The diplomatic synergy is perhaps best illustrated by France’s full endorsement of PNG’s bid to host a future UN Ocean Conference. This support provides PNG with a major opportunity to lead on the world stage, while allowing France to demonstrate its credentials as a key partner to the Pacific Islands.

This deepening PNG-France partnership does not exist in a vacuum.

It is unfolding within a broader context of heightened geopolitical competition across the Pacific.

The West’s view of China’s rapid emergence as a dominant economic and military force in the region has reshaped the strategic landscape, prompting traditional powers to re-engage with renewed urgency.

increased diplomatic footprint
The United States has responded by significantly increasing its diplomatic and security footprint, a move marked by Secretary of State Antony Blinken’s visit to Port Moresby to sign the Defence Cooperation Agreement.

Similarly, Australia, PNG’s traditional security partner, is working to reinforce its long-standing influence through initiatives like the multi-million-dollar deal to establish a PNG team in its National Rugby League (NRL), a soft-power exercise reportedly linked to security outcomes.

This competitive environment has, in turn, created greater agency for Pacific nations, allowing them to diversify their partnerships beyond old allies and providing a fertile ground for European powers like France to assert their own strategic interests.

A strong foundation for the relationship is a shared public stance on environmental stewardship. The agreement on the need for rigorous scientific studies before any deep-sea mining occurs aligns PNG’s national policy with a position of environmental caution.
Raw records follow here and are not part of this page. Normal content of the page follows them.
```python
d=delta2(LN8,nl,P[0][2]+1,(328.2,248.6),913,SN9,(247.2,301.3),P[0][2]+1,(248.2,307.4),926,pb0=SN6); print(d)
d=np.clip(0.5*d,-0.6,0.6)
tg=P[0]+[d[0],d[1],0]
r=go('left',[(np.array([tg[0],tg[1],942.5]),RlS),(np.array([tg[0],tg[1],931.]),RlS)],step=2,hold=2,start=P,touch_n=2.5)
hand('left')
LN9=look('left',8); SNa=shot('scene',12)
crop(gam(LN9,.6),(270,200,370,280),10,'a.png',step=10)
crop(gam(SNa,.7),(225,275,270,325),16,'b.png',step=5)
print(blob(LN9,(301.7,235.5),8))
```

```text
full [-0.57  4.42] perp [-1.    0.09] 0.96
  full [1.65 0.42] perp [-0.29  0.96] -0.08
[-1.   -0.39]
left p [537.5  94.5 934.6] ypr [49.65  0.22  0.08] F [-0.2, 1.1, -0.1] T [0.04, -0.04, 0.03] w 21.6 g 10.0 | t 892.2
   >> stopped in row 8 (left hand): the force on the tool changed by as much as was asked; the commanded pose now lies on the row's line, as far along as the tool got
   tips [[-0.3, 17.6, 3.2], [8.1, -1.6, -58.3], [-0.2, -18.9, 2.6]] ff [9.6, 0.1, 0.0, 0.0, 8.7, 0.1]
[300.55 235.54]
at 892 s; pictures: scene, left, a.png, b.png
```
This common ground extends to broader climate action, where France’s commitment to conservation in the Pacific resonates with PNG’s status as a frontline nation vulnerable to climate change.

This alignment on values provides a durable and politically important basis for cooperation, allowing both nations to jointly advocate for climate justice and ocean protection.
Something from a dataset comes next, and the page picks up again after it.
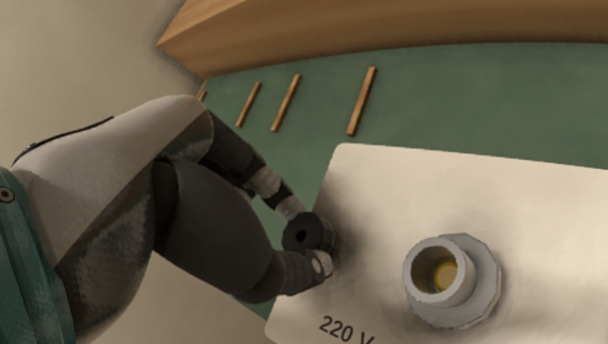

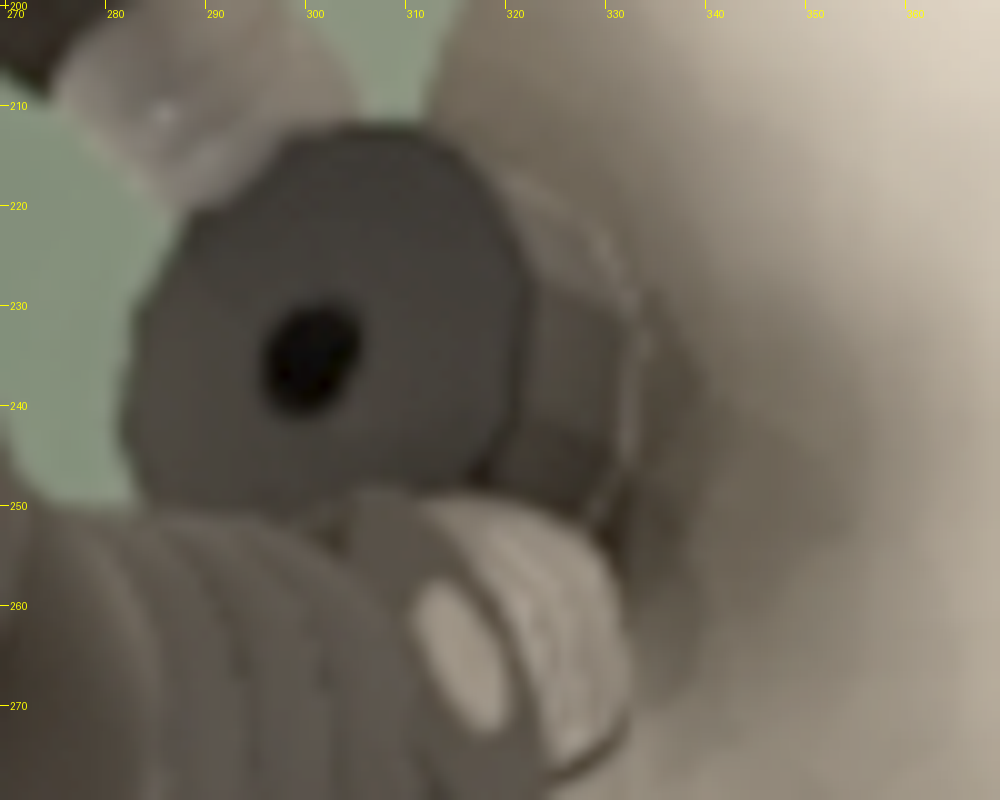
For the Papua New Guinea economy, this deepening partnership with France is critically important as it provides high-level stability for the multi-billion-dollar Papua LNG project and creates a direct pathway for new investment through a proposed SEZ for French businesses.

Vital economic resource
Furthermore, by moving to finalise a Shiprider Agreement to combat illegal fishing, the government is actively protecting a vital economic resource.
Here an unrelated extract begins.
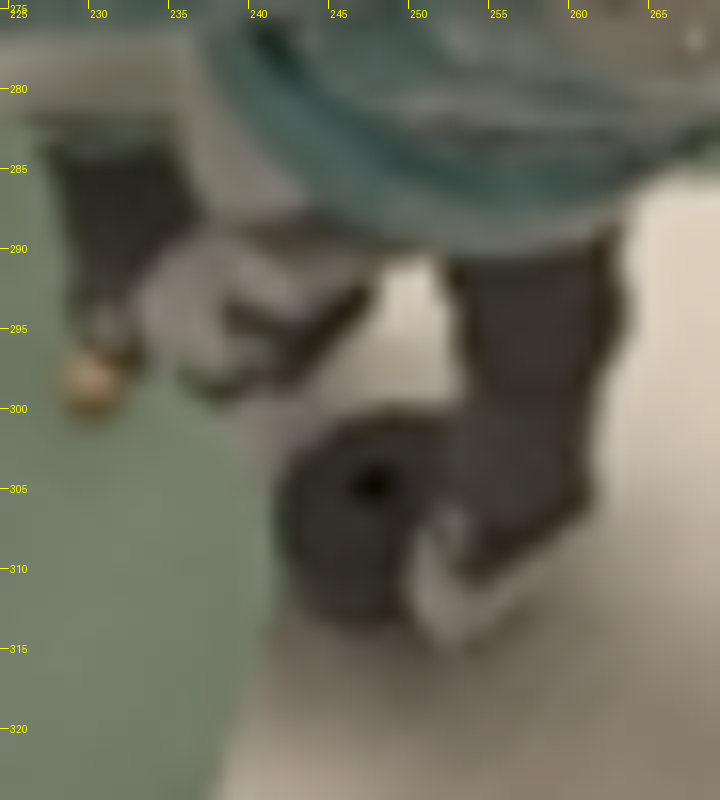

For Marape’s credibility in local politics, these outcomes are tangible successes he can present to the nation as he battles a massive credibility dip in recent years.

Securing a personal undertaking from the leader of a G7 nation, gaining support for PNG to host a future UN Ocean Conference, and enhancing national security demonstrates effective leadership on the world stage.

This allows him to build a narrative of a competent statesman who, through “warm, personal relationships”, can deliver on promises of economic opportunity and national security while strengthening his political standing at home.


This content originally appeared on Asia Pacific Report and was authored by APR editor.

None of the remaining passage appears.